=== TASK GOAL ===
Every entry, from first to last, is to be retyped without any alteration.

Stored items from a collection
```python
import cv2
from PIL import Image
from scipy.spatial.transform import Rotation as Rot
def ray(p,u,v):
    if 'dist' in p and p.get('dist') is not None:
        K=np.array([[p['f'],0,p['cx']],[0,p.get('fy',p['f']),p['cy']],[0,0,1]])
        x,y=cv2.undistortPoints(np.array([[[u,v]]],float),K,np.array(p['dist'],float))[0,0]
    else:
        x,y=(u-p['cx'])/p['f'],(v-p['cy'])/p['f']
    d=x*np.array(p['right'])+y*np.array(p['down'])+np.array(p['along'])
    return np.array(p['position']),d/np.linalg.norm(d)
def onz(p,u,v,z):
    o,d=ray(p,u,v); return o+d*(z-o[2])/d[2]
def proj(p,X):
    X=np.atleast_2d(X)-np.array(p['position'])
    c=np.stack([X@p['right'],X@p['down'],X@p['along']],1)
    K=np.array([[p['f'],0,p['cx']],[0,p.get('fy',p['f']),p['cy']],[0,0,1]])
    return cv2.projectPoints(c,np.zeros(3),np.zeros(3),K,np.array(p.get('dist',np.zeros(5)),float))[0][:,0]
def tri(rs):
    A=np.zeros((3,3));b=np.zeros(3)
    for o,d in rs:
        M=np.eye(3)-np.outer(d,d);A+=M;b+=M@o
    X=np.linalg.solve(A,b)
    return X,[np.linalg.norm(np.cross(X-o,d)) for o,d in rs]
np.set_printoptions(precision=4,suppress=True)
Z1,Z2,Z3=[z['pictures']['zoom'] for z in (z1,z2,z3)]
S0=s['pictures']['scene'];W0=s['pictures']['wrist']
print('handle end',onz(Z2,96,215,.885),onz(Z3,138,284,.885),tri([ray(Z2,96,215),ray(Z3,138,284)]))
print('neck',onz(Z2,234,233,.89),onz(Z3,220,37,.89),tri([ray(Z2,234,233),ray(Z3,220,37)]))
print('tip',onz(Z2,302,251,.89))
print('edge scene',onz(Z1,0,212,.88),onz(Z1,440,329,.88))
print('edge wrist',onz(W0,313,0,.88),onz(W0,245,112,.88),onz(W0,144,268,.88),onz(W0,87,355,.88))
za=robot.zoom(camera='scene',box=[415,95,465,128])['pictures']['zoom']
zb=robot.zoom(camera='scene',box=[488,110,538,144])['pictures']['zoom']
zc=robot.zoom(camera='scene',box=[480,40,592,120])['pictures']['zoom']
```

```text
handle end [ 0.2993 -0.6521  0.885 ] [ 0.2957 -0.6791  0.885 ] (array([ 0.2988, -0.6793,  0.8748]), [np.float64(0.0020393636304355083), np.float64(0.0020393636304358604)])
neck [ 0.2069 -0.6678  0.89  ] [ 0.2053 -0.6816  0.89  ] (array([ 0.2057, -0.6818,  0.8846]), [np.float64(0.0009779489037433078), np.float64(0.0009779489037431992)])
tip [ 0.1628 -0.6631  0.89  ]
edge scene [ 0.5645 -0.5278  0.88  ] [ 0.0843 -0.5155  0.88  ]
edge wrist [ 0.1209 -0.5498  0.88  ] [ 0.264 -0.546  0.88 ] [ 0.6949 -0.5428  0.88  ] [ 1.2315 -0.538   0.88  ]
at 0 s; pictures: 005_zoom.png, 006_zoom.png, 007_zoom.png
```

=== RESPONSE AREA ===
```python
import cv2
from PIL import Image
from scipy.spatial.transform import Rotation as Rot
def ray(p,u,v):
    if 'dist' in p and p.get('dist') is not None:
        K=np.array([[p['f'],0,p['cx']],[0,p.get('fy',p['f']),p['cy']],[0,0,1]])
        x,y=cv2.undistortPoints(np.array([[[u,v]]],float),K,np.array(p['dist'],float))[0,0]
    else:
        x,y=(u-p['cx'])/p['f'],(v-p['cy'])/p['f']
    d=x*np.array(p['right'])+y*np.array(p['down'])+np.array(p['along'])
    return np.array(p['position']),d/np.linalg.norm(d)
def onz(p,u,v,z):
    o,d=ray(p,u,v); return o+d*(z-o[2])/d[2]
def proj(p,X):
    X=np.atleast_2d(X)-np.array(p['position'])
    c=np.stack([X@p['right'],X@p['down'],X@p['along']],1)
    K=np.array([[p['f'],0,p['cx']],[0,p.get('fy',p['f']),p['cy']],[0,0,1]])
    return cv2.projectPoints(c,np.zeros(3),np.zeros(3),K,np.array(p.get('dist',np.zeros(5)),float))[0][:,0]
def tri(rs):
    A=np.zeros((3,3));b=np.zeros(3)
    for o,d in rs:
        M=np.eye(3)-np.outer(d,d);A+=M;b+=M@o
    X=np.linalg.solve(A,b)
    return X,[np.linalg.norm(np.cross(X-o,d)) for o,d in rs]
np.set_printoptions(precision=4,suppress=True)
Z1,Z2,Z3=[z['pictures']['zoom'] for z in (z1,z2,z3)]
S0=s['pictures']['scene'];W0=s['pictures']['wrist']
print('handle end',onz(Z2,96,215,.885),onz(Z3,138,284,.885),tri([ray(Z2,96,215),ray(Z3,138,284)]))
print('neck',onz(Z2,234,233,.89),onz(Z3,220,37,.89),tri([ray(Z2,234,233),ray(Z3,220,37)]))
print('tip',onz(Z2,302,251,.89))
print('edge scene',onz(Z1,0,212,.88),onz(Z1,440,329,.88))
print('edge wrist',onz(W0,313,0,.88),onz(W0,245,112,.88),onz(W0,144,268,.88),onz(W0,87,355,.88))
za=robot.zoom(camera='scene',box=[415,95,465,128])['pictures']['zoom']
zb=robot.zoom(camera='scene',box=[488,110,538,144])['pictures']['zoom']
zc=robot.zoom(camera='scene',box=[480,40,592,120])['pictures']['zoom']
```

```text
handle end [ 0.2993 -0.6521  0.885 ] [ 0.2957 -0.6791  0.885 ] (array([ 0.2988, -0.6793,  0.8748]), [np.float64(0.0020393636304355083), np.float64(0.0020393636304358604)])
neck [ 0.2069 -0.6678  0.89  ] [ 0.2053 -0.6816  0.89  ] (array([ 0.2057, -0.6818,  0.8846]), [np.float64(0.0009779489037433078), np.float64(0.0009779489037431992)])
tip [ 0.1628 -0.6631  0.89  ]
edge scene [ 0.5645 -0.5278  0.88  ] [ 0.0843 -0.5155  0.88  ]
edge wrist [ 0.1209 -0.5498  0.88  ] [ 0.264 -0.546  0.88 ] [ 0.6949 -0.5428  0.88  ] [ 1.2315 -0.538   0.88  ]
at 0 s; pictures: 005_zoom.png, 006_zoom.png, 007_zoom.png
```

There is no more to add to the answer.